Hoje, em Old Trafford, jogou-se o jogo para o qual o Real Madrid de Mourinho foi preparado desde o princípio, um jogo tacticamente fechado, que desde cedo se percebeu que penderia para o lado dos que falhassem menos, e que se resolveria pelos detalhes. O Manchester nunca pareceu muito incomodado em conceder a iniciativa ao adversário, até porque tinha a vantagem na eliminatória, e o Real ia tentando, com pouquíssimo engenho, e mais preocupado em aproveitar uma distracção de um adversário, uma bola parada, um lance de génio de algum dos seus jogadores. Até à expulsão de Nani, o Real Madrid nunca conseguiu criar as suas próprias situações de golo. Nunca conseguiu modificar as coordenadas do jogo estabelecidas pela equipa inglesa. Nunca conseguiu transformar um jogo fechado, que só se modificaria naturalmente na sequência de um detalhe, num jogo que se pudesse decidir por outra coisa que não por um detalhe. É este, aliás, o código genético desta equipa.

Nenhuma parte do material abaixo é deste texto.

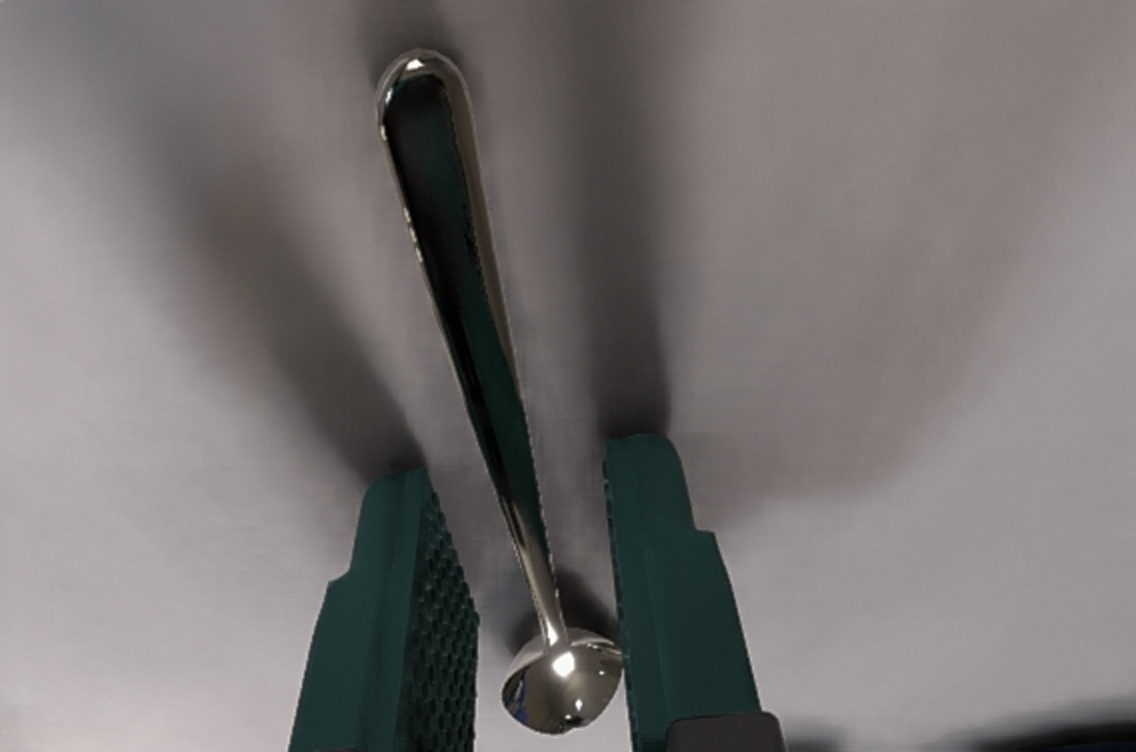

Foi assim que foi eliminada o ano passado pelo Bayern, e era assim que, muito provavelmente, ia ser eliminada este ano nos oitavos de final, não fosse precisamente o detalhe de uma expulsão absurda a modificar a partida.

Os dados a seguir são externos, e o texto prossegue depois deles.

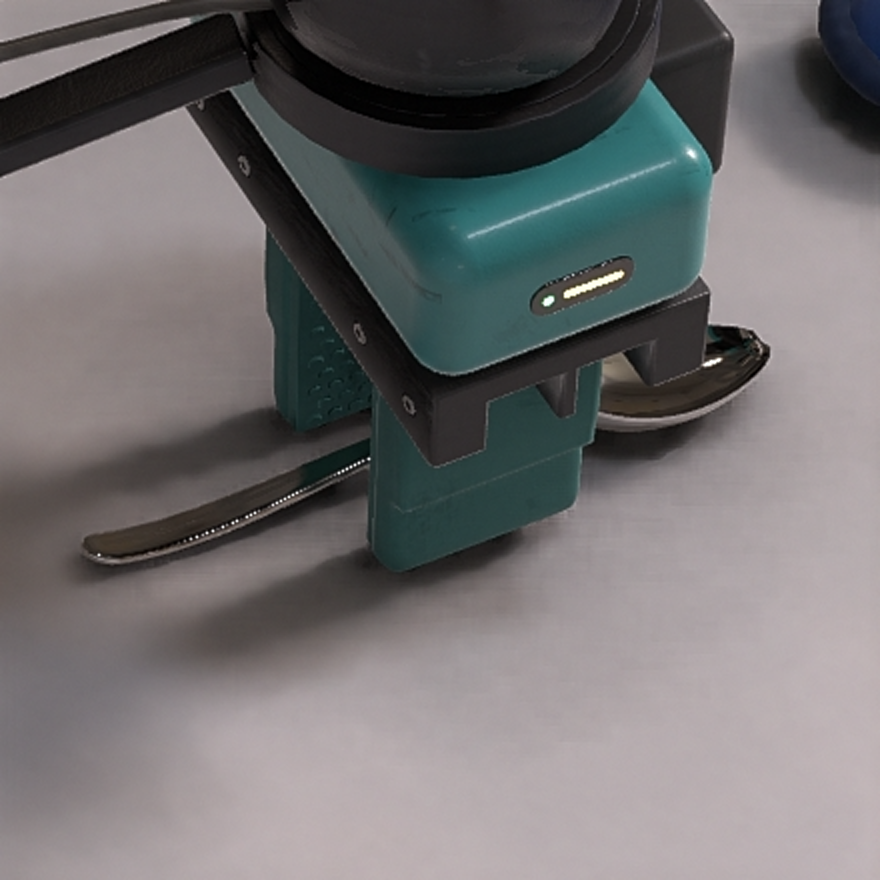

Há boas probabilidades de, nos próximos dois anos, José Mourinho não dizer uma única palavra acerca de um certo escândalo num certo estádio inglês, como tantas vezes disse acerca de um outro escândalo num outro estádio inglês, mas hoje o seu Real apurou-se porque foi feliz nos detalhes. Era, aliás, a única forma de se ter apurado, tivesse sido um detalhe externo ao jogo, como uma decisão de um árbitro, tivesse sido, pura e simplesmente, um lance de bola parada, uma escorregadela de um defesa, um erro infantil de alguém que não costuma errar. Foi assim que eliminou o Barcelona da taça do Rei, e foi assim que eliminou hoje o Manchester. Foi feliz nos detalhes. Isto porque, nesta história dos detalhes, tem mais sucesso quem é mais feliz, não quem é verdadeiramente melhor. O Real Madrid, hoje, foi feliz. O ano passado, diante do Bayern, não o foi. Como de resto, raramente o foi, desde que Mourinho chegou a Espanha, com o Barcelona. Mourinho preparou a equipa para ser competitiva, e é-o. Mas não a preparou para saber contornar a imponderabilidade dos detalhes. Se hoje foi feliz, amanhã pode não sê-lo, como não o foi no passado. É tudo uma questão de felicidade, e isso é pouco, numa equipa como aquela. Pode, com certeza, chegar para ganhar a Champions, mas uma competição como esta, como o Chelsea demonstrou o ano passado, é tão imponderável que isso não significa nada. O jogo medíocre da equipa hoje em Old Trafford, incapaz de tomar as rédeas da partida, de obrigar o adversário a desmontar a defesa, pode, pelo resultado final, ter deixado os merengues muito felizes, mas demonstrou também, muito claramente, a vulgaridade de que é feita: tirando a qualidade do plantel, que não tem comparação com nenhum outro plantel no mundo, à excepção, talvez, do plantel catalão, o Real de Mourinho é uma equipa como tantas outras. E é pena que o seja.